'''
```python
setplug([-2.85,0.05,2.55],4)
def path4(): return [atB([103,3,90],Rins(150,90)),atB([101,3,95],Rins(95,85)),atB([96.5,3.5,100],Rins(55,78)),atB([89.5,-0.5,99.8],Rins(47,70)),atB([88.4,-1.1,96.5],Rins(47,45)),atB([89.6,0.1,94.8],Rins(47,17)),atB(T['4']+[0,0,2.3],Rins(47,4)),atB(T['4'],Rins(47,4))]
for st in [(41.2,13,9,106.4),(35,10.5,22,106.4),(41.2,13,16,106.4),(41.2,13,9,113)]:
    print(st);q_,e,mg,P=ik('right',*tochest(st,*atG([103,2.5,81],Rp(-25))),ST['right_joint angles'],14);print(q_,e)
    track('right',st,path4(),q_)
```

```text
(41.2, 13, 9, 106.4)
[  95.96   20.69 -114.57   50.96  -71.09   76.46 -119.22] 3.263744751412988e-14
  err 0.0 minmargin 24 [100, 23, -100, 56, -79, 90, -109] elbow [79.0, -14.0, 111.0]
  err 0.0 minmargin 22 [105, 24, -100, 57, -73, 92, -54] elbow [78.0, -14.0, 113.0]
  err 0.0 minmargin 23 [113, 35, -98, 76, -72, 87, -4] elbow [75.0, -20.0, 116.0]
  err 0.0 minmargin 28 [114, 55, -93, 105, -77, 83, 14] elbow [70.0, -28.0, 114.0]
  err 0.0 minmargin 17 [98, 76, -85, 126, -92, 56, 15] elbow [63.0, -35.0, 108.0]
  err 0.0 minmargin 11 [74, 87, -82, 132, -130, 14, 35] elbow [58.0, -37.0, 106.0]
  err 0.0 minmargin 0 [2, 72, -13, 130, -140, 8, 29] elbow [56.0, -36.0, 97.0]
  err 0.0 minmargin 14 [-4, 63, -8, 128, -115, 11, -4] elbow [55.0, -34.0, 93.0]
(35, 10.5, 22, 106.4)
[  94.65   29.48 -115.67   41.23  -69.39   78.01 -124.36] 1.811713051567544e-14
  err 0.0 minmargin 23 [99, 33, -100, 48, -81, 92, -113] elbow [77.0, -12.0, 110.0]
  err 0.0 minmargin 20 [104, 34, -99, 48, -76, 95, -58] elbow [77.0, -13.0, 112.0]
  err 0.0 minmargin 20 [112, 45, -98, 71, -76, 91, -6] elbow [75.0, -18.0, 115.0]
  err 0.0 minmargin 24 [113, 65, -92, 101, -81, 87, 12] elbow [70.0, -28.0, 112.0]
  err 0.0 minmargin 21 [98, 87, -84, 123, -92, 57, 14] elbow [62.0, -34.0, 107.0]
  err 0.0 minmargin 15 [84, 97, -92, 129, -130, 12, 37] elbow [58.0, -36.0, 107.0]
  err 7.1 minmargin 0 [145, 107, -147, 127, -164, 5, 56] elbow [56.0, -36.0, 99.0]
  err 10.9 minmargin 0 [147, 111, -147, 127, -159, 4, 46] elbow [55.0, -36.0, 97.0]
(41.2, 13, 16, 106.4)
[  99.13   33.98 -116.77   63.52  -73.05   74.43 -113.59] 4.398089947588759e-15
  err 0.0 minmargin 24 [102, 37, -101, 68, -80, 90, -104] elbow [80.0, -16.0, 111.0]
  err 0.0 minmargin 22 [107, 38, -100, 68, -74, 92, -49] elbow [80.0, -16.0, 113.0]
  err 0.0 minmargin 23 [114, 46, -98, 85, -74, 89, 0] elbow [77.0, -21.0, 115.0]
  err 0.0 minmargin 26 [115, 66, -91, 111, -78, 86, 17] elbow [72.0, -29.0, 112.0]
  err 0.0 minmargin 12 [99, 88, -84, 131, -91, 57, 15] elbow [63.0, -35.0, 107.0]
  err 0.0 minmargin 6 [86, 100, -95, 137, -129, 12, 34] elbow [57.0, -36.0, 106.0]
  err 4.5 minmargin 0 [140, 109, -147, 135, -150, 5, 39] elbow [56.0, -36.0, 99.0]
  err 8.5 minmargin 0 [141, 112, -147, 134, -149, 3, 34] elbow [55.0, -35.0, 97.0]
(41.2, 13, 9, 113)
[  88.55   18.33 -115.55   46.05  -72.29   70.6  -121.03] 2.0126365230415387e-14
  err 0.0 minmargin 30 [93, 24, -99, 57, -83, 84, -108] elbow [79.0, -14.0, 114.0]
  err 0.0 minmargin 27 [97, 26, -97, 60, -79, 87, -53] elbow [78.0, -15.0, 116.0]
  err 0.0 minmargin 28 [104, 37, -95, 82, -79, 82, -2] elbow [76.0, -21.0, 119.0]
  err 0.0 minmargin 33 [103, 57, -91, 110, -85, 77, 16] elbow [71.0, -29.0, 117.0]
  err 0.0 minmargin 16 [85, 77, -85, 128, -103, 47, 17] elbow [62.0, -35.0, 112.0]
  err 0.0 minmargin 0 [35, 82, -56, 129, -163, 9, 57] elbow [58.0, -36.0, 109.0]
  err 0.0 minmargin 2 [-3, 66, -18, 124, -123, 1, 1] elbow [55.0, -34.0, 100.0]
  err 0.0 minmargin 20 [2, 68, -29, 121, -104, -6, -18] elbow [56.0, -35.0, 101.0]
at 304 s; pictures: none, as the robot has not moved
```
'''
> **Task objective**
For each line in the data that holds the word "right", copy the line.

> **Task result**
    print(st);q_,e,mg,P=ik('right',*tochest(st,*atG([103,2.5,81],Rp(-25))),ST['right_joint angles'],14);print(q_,e)
    track('right',st,path4(),q_)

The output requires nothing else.